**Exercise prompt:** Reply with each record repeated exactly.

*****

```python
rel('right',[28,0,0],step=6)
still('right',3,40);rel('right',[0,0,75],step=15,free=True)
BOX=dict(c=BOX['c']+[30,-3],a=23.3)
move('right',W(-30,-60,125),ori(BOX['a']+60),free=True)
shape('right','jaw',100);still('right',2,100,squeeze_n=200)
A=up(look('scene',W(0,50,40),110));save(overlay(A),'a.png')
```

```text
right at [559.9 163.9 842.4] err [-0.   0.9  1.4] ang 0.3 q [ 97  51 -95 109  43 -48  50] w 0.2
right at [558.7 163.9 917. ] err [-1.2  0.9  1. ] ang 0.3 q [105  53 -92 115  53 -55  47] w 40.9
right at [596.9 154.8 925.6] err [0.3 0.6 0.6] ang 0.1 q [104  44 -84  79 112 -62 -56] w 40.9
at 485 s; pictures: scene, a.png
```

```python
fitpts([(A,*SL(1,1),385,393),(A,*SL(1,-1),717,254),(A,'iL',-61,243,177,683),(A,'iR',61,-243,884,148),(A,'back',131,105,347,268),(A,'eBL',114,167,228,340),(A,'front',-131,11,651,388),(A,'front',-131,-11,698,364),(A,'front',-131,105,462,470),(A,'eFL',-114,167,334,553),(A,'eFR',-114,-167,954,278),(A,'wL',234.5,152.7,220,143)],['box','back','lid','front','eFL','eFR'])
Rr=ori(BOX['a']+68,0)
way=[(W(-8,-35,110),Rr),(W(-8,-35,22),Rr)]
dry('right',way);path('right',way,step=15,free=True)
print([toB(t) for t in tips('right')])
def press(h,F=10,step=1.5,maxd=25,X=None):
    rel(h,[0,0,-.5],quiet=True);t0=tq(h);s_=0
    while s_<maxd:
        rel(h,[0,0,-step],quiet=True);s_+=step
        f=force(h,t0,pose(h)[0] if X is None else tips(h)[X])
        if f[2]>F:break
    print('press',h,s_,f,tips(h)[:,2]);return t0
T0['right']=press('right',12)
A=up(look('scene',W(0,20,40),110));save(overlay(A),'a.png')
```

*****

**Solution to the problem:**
```python
rel('right',[28,0,0],step=6)
still('right',3,40);rel('right',[0,0,75],step=15,free=True)
BOX=dict(c=BOX['c']+[30,-3],a=23.3)
move('right',W(-30,-60,125),ori(BOX['a']+60),free=True)
shape('right','jaw',100);still('right',2,100,squeeze_n=200)
A=up(look('scene',W(0,50,40),110));save(overlay(A),'a.png')
```

```text
right at [559.9 163.9 842.4] err [-0.   0.9  1.4] ang 0.3 q [ 97  51 -95 109  43 -48  50] w 0.2
right at [558.7 163.9 917. ] err [-1.2  0.9  1. ] ang 0.3 q [105  53 -92 115  53 -55  47] w 40.9
right at [596.9 154.8 925.6] err [0.3 0.6 0.6] ang 0.1 q [104  44 -84  79 112 -62 -56] w 40.9
at 485 s; pictures: scene, a.png
```

```python
fitpts([(A,*SL(1,1),385,393),(A,*SL(1,-1),717,254),(A,'iL',-61,243,177,683),(A,'iR',61,-243,884,148),(A,'back',131,105,347,268),(A,'eBL',114,167,228,340),(A,'front',-131,11,651,388),(A,'front',-131,-11,698,364),(A,'front',-131,105,462,470),(A,'eFL',-114,167,334,553),(A,'eFR',-114,-167,954,278),(A,'wL',234.5,152.7,220,143)],['box','back','lid','front','eFL','eFR'])
Rr=ori(BOX['a']+68,0)
way=[(W(-8,-35,110),Rr),(W(-8,-35,22),Rr)]
dry('right',way);path('right',way,step=15,free=True)
print([toB(t) for t in tips('right')])
def press(h,F=10,step=1.5,maxd=25,X=None):
    rel(h,[0,0,-.5],quiet=True);t0=tq(h);s_=0
    while s_<maxd:
        rel(h,[0,0,-step],quiet=True);s_+=step
        f=force(h,t0,pose(h)[0] if X is None else tips(h)[X])
        if f[2]>F:break
    print('press',h,s_,f,tips(h)[:,2]);return t0
T0['right']=press('right',12)
A=up(look('scene',W(0,20,40),110));save(overlay(A),'a.png')
```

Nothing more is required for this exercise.